ギブス石

 四国で唯一のアルミニウム鉱床で知られる香川県坂出市の金山。ここは市街地のすぐ東部に位置する標高280m余りの低山で、山頂は「カンカン石」の名で知られるサヌカイト(古銅安山岩)で覆われている。鉱床は、サヌカイトが風化しラテライト(赭土)化した赤褐色の粘土層として存在し、ギブス石は、その粘土の中に結核状や鉱滓状の固まりとして産出する。新鮮な面は、暗赤色の光沢を有し、確かに精錬滓と紛うようなコロコロした土塊である。息を吹きかけると、著しく「土の匂い(土臭)」がするのも特徴とされる。代表的なギブス石は白色調が多いが、金山産のものは鉄分が豊富なため褐色から赤色を呈するのであろう。粘土部分で30%、ギブス石で50%程度の水酸化アルミニウムを含み、通常のボーキサイトと比較しても遜色はない。

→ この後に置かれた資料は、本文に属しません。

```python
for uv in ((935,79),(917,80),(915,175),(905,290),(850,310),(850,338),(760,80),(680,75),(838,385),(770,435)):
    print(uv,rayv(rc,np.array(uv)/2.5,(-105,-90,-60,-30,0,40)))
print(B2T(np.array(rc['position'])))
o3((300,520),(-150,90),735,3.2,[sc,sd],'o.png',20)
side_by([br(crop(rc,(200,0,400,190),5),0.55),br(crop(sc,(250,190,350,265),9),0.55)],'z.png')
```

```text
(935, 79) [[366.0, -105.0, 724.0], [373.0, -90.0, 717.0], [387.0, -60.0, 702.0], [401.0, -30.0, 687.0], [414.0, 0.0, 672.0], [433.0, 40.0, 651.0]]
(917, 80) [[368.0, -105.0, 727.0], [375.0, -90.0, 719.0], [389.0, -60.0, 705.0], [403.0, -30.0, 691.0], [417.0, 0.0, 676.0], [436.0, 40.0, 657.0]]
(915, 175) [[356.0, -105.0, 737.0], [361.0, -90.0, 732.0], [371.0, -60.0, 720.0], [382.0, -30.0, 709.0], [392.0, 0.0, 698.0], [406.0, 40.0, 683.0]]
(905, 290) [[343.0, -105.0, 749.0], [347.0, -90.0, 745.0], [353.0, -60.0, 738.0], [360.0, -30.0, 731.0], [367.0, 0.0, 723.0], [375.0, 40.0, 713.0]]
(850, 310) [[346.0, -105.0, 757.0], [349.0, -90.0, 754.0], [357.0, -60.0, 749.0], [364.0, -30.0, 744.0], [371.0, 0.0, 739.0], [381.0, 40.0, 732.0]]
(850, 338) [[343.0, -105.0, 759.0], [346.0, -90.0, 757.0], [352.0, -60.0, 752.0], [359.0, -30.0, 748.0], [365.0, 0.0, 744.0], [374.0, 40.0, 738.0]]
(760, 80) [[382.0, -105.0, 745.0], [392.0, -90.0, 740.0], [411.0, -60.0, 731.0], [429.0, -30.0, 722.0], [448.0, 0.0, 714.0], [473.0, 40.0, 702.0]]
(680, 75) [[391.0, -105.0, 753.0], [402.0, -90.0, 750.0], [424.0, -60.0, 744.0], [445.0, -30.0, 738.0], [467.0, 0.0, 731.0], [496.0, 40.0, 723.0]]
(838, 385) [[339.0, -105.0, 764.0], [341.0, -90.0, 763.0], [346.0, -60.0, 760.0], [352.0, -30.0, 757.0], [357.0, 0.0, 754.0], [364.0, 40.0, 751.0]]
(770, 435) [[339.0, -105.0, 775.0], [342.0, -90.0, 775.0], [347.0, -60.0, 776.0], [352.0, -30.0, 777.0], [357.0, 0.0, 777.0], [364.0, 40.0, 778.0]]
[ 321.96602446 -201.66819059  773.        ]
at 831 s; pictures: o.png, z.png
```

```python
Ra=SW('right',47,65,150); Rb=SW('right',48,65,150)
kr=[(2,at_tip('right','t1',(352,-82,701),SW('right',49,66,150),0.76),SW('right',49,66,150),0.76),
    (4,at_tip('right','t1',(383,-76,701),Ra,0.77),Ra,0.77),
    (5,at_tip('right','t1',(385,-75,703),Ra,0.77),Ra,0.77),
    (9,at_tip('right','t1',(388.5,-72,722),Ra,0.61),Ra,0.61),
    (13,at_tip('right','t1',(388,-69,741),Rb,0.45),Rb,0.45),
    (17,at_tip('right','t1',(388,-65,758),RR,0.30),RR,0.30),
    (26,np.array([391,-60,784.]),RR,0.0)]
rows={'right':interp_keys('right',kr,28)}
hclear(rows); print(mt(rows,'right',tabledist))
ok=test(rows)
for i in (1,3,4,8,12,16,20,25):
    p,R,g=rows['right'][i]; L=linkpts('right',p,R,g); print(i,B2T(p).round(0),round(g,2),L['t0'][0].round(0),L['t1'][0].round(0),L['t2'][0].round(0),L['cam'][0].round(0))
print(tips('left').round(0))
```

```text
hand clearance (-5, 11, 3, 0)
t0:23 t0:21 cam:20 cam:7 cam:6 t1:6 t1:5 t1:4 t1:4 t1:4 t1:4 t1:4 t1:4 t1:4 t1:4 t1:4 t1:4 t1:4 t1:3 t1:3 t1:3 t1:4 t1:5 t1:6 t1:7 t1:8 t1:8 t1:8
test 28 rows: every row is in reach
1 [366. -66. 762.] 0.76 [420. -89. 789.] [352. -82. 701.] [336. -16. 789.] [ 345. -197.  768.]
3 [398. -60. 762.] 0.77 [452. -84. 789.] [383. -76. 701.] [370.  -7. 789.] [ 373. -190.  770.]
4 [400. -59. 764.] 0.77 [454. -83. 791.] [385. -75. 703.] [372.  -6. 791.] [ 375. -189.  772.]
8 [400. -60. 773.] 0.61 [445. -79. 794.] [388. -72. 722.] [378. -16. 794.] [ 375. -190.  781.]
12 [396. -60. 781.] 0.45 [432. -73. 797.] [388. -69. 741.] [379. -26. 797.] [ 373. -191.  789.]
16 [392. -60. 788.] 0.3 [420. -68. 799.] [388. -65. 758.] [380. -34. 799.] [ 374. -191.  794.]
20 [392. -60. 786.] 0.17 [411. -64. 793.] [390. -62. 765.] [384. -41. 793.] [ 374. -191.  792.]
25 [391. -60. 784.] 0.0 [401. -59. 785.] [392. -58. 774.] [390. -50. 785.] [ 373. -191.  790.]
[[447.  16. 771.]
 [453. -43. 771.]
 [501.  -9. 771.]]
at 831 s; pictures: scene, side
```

 金山は、昭和19年から20年にかけて住友鉱山によって稼行されたと「日本地方鉱床誌」には記されているが、実際は香川県女子師範学校などの学生の勤労奉仕によって採掘され、住友精錬所に献納するという形をとったと言うことである。太平洋戦争末期、南洋のシーレーンを失った日本にとって、小規模とはいえ、金山は自前でアルミニウムを調達できる貴重な金属資源であったのである。しかし、それも昔。今は「坂出からボーキサイトが採れる。」と言ってみたところで、まともに相手にしてくれる人はいない。